Emerging environmental, health and safety challenges are driving the demand for proactive security. This represents a dramatic shift in mindset when designing, deploying and managing video systems across various applications.

Traditionally, video surveillance has been used as a reactive tool to aid investigations post-incident. Now, the advent of analytics can help security professionals identify threats before they escalate. Video analytics deliver new levels of video intelligence to autonomously detect, analyze and report events of interest as they are developing. This provides security professionals with the immediate awareness they need to quickly address, and in some cases, prevent potentially dangerous situations from escalating further.

However, it’s important for security leaders to keep in mind that all video analytics are not the same. Unlike conventional video analytics that employ image recognition technology to recognize static objects and classify objects, advanced behavioral analytics employ AI-driven technology to autonomously detect, analyze and recognize actions and events.

Next-generation video analytics is video understanding

Behavioral analytics recognize the behavior of diverse objects and their relevant actions and context. For example, if a vehicle is driving down a road and suddenly stops, this may indicate a problem if the vehicle stops in the middle of the road, yet may not be a problem if the vehicle stops on the side. Behavioral analytics automatically identify the location of the action as being in the middle of the road or the side of the road.

Other common examples of behavior analysis include the ability to differentiate between individuals embracing or fighting, recognizing a calm peaceful crowd or a raucous crowd which may become violent, and identifying a person falling versus a person bending over to tie their shoelaces. The ability to distinguish a potentially threatening or dangerous event of interest from a normal occurrence provides security professionals with the unique ability to initiate fast and appropriate responses to deescalate or minimize damaging incidents or even prevent such incidents from occurring.

Behaviors and dynamic situations have many variations that need to be understood and recognized.

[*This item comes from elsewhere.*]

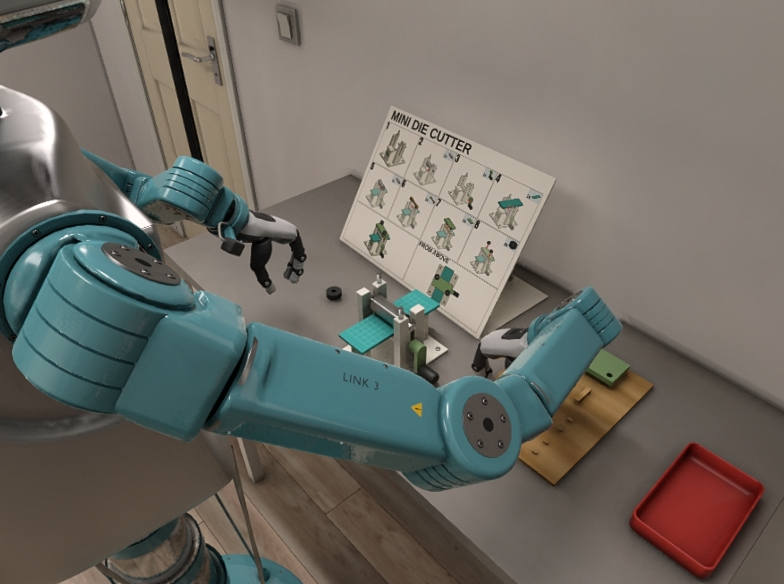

People don’t fight in only one way — they fight in many ways, and people can fall on the floor in many ways. In the examples above, behavioral analytics must discern between events that look similar, such as fighting or hugging and a person falling to the ground or simply bending over. Behavioral analytics can do this by learning from video clips to create a unique signature for the behavior in the clip. Then, when processing live video streams, it can spot such signatures and raise an alarm that something is amiss.

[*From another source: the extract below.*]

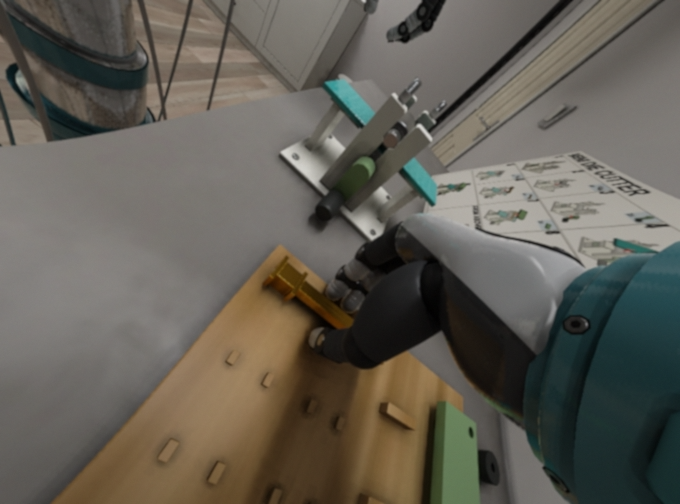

Security leaders can leverage analytics to proactively address safety concerns. Behavioral analytics can have the ability to autonomously detect events of interest, such as violent and suspicious activity, crowd behavior, perimeter (protection) violations, public health violations, traffic congestion and accidents, environmental and personal safety threats, and occupancy and mobility counting. Video analytics can improve security and environmental, health and safety monitoring accuracy by eliminating the need for personnel to monitor large numbers of cameras simultaneously. As a result, they can also help reduce personnel cost associated with monitoring large video systems and responding to false alarms while improving security operations center (SOC)/security personnel performance by allowing them to focus on real events of interest and provide additional services.

Automating intelligence with surveillance analytics

Behavioral recognition video analytics provide actionable intelligence on the events that matter most to help minimize potentially dangerous situations, reduce liabilities, mitigate risks, and maintain compliance with new and emerging mandates.

Behavioral recognition video analytics are already being deployed around the world for a wide range of use cases including safe and smart cities, transportation hubs, banking and financial institutions, corporate and education campuses, healthcare facilities as well as for industrial and manufacturing occupational and environmental safety. The success of established and future deployments will only serve to further accelerate the deployment of advanced behavioral recognition video analytics, transforming traditional reactive video systems into proactive sources of video data and intelligence.